After all, Rubio does not reject anything except the politics and optics of his prior attempt.  He doesn’t even try to pretend to claim that he’s recognized the folly of his prior plan.  The only problem, he says, is that the American people that weren’t ready for this.

As a reminder:  the Gang of 8 bill provided immediate legalization for all illegal immigrants except for hardened criminals.  The conditions set forth were really very minimal:  “paying taxes” generally meant “begin to collect tax refunds”, for instance.   The statement that there’d be a 10 year delay while enforcement mechanisms were put in place was fundamentally dishonest, given that there was, really, nothing at risk — the newly-legalized immigrants would have their work visas renewed, with no risk of cancellation, up until that point at which they were able to gain permanent residency.  The requirement to learn English was ill-defined, and there were hardship exemptions everywhere you looked.  I don’t remember the particulars about the fines, but it seems to me that they weren’t particularly burdensome, given that we’re talking about low-wage earners here.  (Yeah, I read the bill in detail but I can’t find the blog post in which I walked through these sections.)

Rubio’s new proposal — to get to the same endpoint via a series of bills — doesn’t strike me as much of an improvement, if “series” is meant to imply that they are all passed within a relatively short time frame.  If a bill to implement e-verify is passed, but no effort is made to implement it before the legalization bill is passed — and the latter is implemented immediately — we’re not in any different a place than with the Go8 bill.  And Rubio’s repetition of the 10-year delay seems to suggest that it is during this time that the enforcement would be implemented (to the extent that Rubio’s and succeeding administrations choose to do so).

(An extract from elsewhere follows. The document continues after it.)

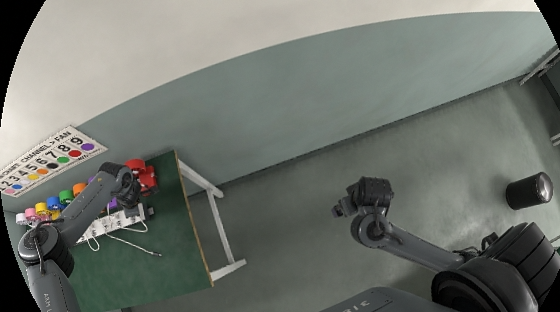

Again:  pass enforcement mechanisms first, punishing employers who use illegal immigrant labor, either with false papers or paid under the table.  Go after creators and users of forged IDs.  Allow employers to question documentation without being hauled up for discrimination.  Simultaneously, provide “true amnesty” (rather than mass legalization) in appropriate cases, such as spouses of US citizens, and allow legalization of limited numbers annually, of the most assimilated individuals/families, with strict caps and selectivity, and with intentional caps on total new arrivals from all categories, as well.  Require, not sign-off from government agencies, but documentation from credible sources that illegal immigration has been de facto eliminated, plus low unemployment and strong wage growth among low earners,  before these small annual caps on legalization are liberalized, but set some basic requirements in any case, rather than allowing even the greenest of new arrivals to stay.

Bottom line:  this is why people support Trump (even though his “open door” doesn’t sound much better).  They’re tired of these games.  And, in the end, of the supposedly-strong GOP bench, who’s left?